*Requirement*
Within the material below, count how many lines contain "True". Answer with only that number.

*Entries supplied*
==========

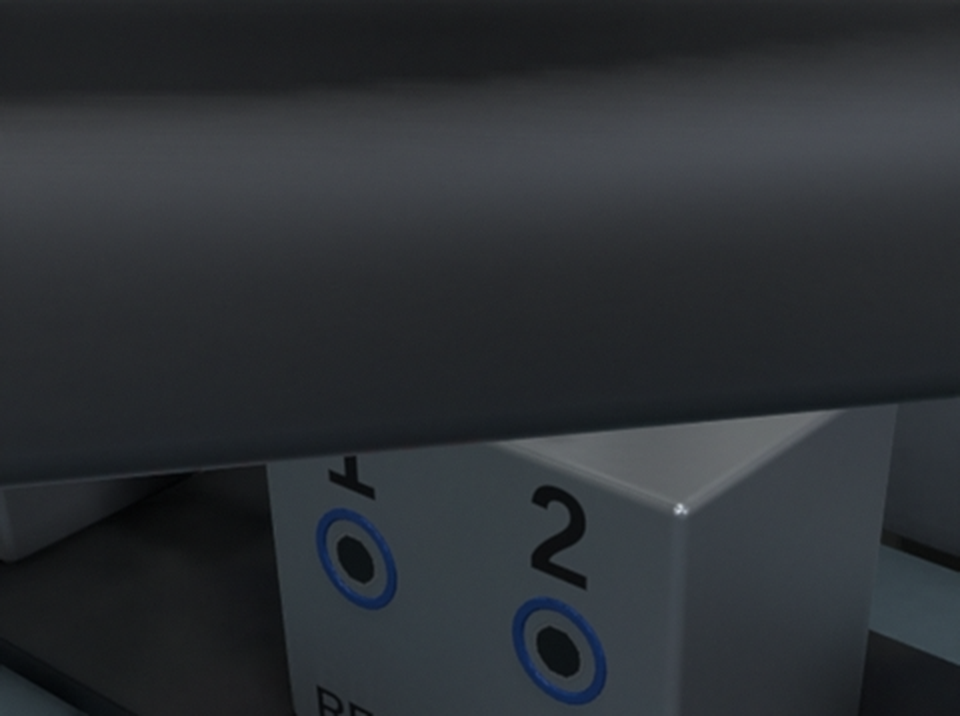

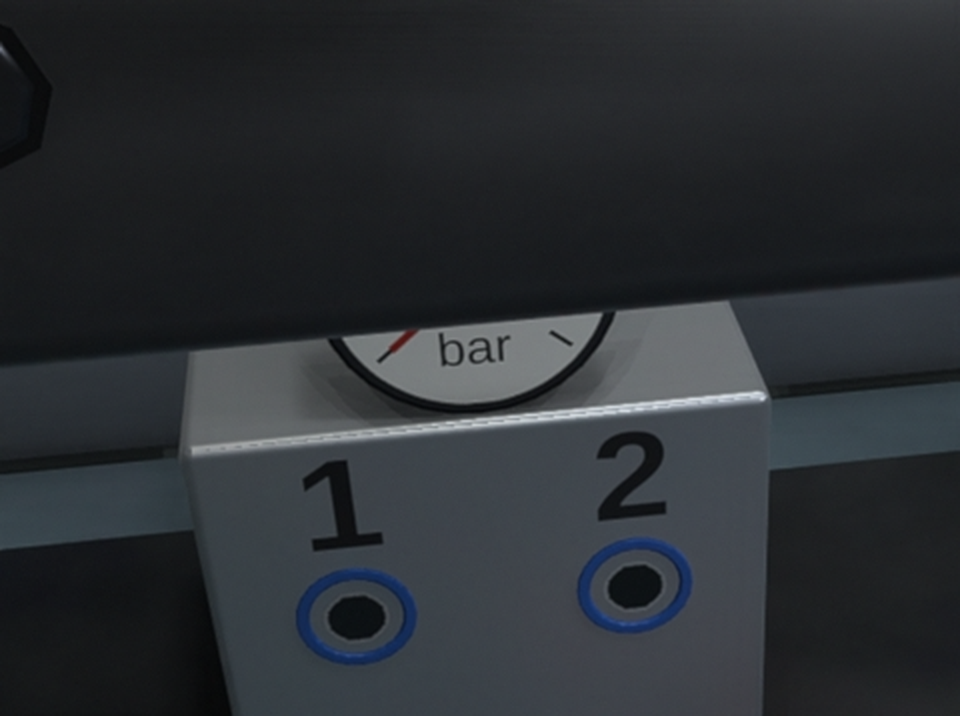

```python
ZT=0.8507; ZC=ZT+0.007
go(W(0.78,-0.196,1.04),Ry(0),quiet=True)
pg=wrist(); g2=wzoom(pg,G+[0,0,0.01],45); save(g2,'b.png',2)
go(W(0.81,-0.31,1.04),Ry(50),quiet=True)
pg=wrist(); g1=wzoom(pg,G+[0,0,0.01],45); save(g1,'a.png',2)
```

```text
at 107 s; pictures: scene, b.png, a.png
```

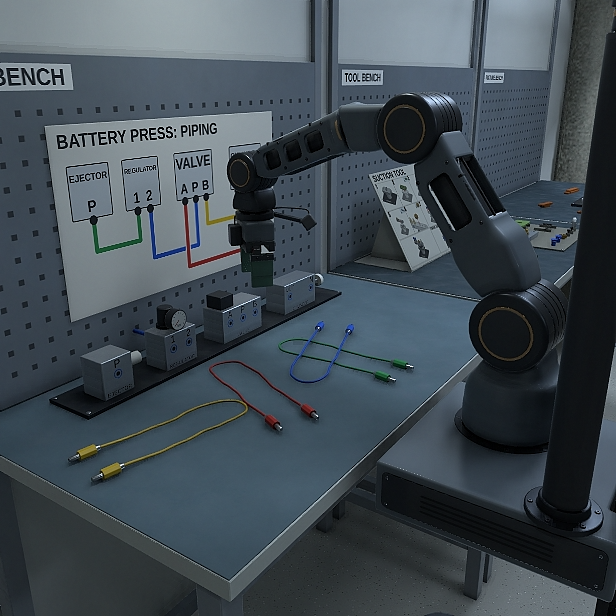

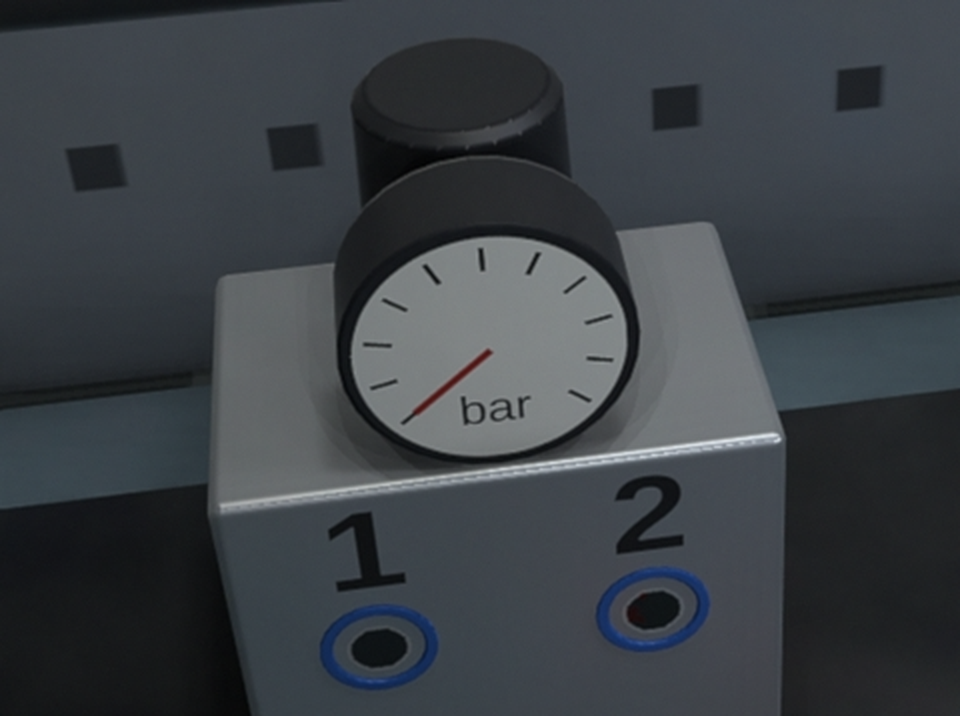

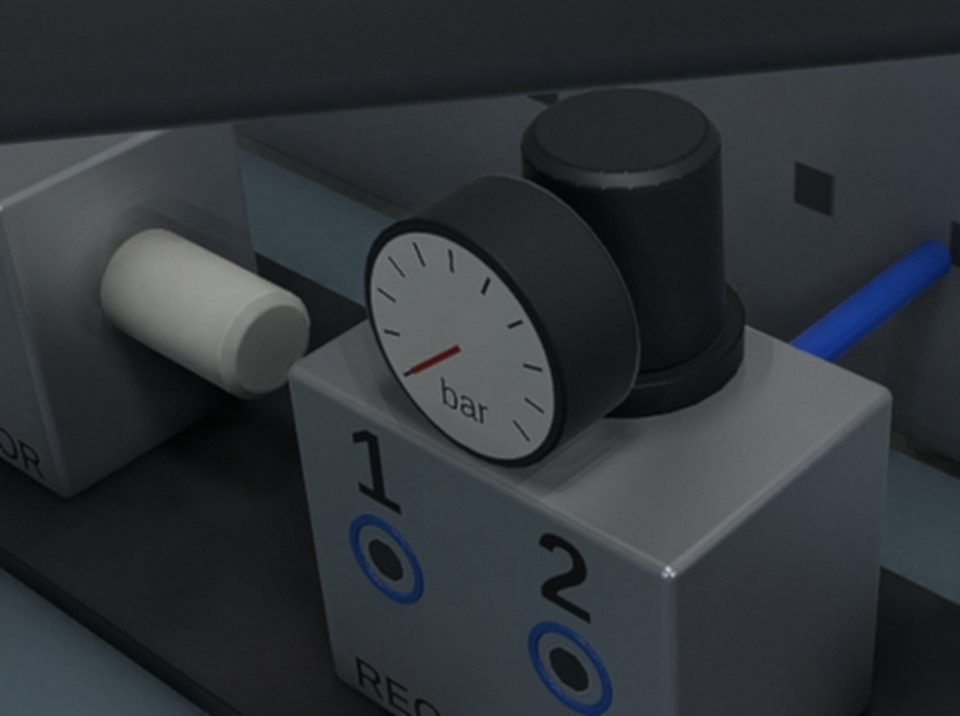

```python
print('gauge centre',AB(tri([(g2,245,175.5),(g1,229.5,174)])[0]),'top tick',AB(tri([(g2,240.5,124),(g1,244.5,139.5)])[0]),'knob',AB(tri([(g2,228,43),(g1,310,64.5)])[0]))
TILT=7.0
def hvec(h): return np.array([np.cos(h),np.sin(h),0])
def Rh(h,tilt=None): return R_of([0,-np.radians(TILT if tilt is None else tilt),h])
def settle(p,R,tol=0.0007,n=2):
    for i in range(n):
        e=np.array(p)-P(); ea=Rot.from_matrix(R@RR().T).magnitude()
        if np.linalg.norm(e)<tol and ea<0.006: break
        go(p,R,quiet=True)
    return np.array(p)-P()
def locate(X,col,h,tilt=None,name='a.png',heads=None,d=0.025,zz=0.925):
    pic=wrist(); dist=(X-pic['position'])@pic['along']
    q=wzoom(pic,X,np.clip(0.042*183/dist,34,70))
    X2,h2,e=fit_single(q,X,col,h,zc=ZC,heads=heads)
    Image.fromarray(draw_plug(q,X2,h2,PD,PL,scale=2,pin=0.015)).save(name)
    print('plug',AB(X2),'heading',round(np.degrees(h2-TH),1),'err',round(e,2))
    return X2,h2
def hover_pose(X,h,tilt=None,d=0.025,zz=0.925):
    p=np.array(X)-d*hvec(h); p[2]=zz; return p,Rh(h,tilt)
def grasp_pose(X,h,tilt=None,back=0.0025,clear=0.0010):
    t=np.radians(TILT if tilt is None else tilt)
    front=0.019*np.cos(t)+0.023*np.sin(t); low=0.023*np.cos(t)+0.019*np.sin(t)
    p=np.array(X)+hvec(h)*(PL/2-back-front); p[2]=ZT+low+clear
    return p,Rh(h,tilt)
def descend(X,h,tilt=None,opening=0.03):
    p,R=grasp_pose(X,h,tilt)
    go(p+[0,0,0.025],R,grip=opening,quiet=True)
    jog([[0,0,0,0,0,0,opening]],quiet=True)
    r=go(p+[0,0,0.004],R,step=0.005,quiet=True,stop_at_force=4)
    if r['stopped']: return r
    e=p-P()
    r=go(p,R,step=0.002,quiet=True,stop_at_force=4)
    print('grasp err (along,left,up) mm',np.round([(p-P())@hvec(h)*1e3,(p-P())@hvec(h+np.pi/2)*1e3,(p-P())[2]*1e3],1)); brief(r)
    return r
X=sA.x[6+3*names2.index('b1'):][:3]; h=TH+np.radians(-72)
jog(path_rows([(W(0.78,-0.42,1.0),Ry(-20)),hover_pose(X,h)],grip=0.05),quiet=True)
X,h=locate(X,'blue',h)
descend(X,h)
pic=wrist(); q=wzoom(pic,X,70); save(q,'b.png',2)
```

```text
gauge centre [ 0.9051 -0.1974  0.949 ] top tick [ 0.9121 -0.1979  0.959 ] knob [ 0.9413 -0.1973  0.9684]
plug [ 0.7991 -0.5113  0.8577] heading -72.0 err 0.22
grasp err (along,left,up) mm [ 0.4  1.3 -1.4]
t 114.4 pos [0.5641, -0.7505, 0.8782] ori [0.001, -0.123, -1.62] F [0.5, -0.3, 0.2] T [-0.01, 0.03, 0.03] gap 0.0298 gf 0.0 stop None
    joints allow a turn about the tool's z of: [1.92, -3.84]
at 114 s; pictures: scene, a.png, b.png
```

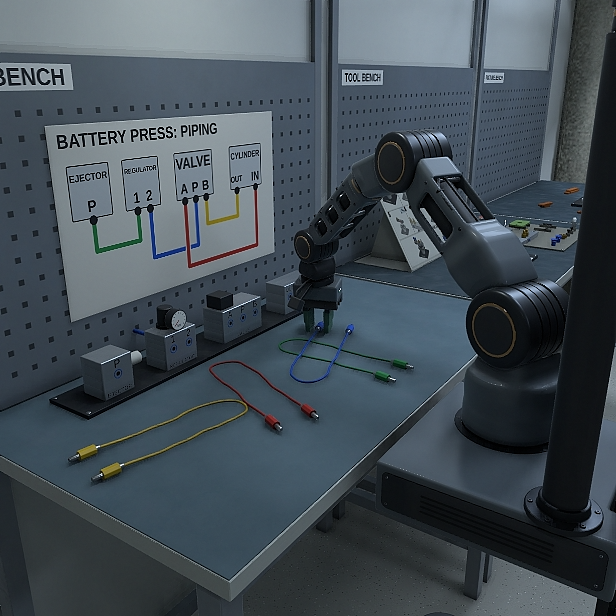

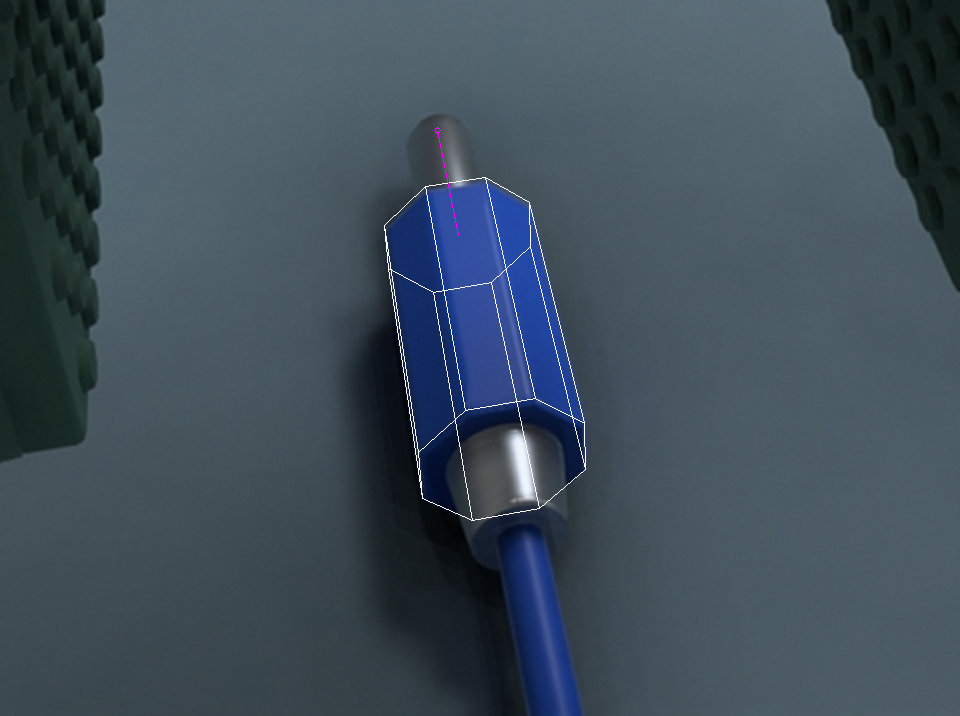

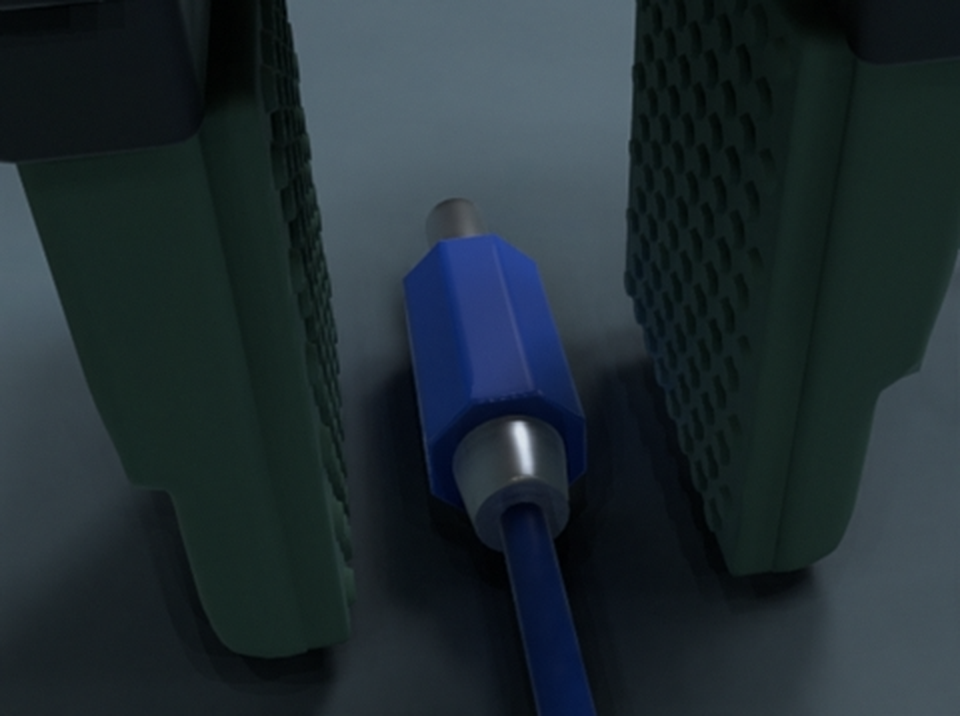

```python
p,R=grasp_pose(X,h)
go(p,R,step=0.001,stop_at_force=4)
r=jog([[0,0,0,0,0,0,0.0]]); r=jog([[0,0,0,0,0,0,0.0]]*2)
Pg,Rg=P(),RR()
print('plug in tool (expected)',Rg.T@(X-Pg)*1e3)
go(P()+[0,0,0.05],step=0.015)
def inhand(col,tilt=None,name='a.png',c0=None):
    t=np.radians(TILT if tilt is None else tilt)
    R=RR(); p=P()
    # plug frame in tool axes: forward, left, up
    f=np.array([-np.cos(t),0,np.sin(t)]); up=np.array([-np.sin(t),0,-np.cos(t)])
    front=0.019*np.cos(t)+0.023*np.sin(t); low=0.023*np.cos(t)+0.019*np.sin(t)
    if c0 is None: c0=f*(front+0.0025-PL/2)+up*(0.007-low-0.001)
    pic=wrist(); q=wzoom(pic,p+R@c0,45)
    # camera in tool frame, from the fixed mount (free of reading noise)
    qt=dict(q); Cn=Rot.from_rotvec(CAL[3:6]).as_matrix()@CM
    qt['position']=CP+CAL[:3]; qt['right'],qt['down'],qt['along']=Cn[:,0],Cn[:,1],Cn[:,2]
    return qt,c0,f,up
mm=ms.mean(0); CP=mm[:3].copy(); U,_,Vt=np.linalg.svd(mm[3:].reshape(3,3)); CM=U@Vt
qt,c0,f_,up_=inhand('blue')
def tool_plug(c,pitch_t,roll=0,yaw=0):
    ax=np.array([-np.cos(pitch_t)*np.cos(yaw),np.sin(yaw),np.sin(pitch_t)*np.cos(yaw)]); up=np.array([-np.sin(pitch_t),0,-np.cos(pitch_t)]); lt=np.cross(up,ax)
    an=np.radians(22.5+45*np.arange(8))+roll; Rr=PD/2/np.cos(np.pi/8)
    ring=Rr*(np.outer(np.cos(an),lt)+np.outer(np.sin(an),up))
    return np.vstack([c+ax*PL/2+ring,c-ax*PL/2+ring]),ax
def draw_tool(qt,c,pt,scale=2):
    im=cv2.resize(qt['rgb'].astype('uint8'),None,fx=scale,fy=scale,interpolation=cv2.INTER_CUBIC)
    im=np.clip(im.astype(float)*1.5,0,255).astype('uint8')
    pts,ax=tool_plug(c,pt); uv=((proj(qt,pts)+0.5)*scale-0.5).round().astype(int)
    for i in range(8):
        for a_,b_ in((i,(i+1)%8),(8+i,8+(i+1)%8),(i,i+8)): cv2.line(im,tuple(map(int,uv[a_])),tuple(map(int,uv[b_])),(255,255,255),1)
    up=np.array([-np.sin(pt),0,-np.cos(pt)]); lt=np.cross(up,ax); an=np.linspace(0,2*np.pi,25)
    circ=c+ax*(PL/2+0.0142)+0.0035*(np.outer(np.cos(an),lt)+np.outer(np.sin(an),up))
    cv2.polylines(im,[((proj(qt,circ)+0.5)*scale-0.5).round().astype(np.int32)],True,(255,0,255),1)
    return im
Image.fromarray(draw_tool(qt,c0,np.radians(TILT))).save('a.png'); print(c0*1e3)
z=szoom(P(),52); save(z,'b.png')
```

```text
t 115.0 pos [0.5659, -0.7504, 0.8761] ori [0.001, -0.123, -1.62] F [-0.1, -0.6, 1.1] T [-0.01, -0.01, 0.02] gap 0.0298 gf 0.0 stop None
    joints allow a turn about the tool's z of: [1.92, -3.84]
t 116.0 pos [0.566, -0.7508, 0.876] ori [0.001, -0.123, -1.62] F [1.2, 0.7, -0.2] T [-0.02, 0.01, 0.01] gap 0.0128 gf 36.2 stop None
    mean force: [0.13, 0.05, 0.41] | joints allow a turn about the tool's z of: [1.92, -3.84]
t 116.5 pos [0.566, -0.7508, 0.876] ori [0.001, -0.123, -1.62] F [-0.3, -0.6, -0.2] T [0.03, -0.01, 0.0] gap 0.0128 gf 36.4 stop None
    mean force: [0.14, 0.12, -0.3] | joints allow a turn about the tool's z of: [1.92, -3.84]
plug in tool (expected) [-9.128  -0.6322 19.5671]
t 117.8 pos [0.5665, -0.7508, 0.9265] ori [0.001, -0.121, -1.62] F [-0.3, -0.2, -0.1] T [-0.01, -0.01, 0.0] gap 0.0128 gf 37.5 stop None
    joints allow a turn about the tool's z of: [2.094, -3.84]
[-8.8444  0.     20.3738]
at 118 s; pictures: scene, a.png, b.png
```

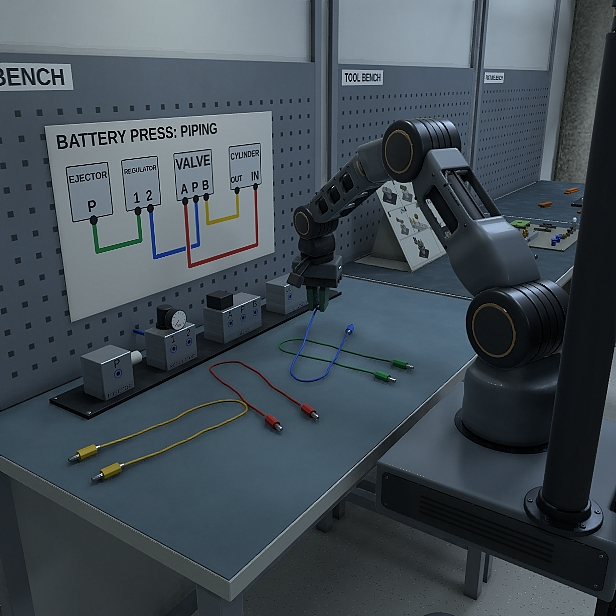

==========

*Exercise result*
9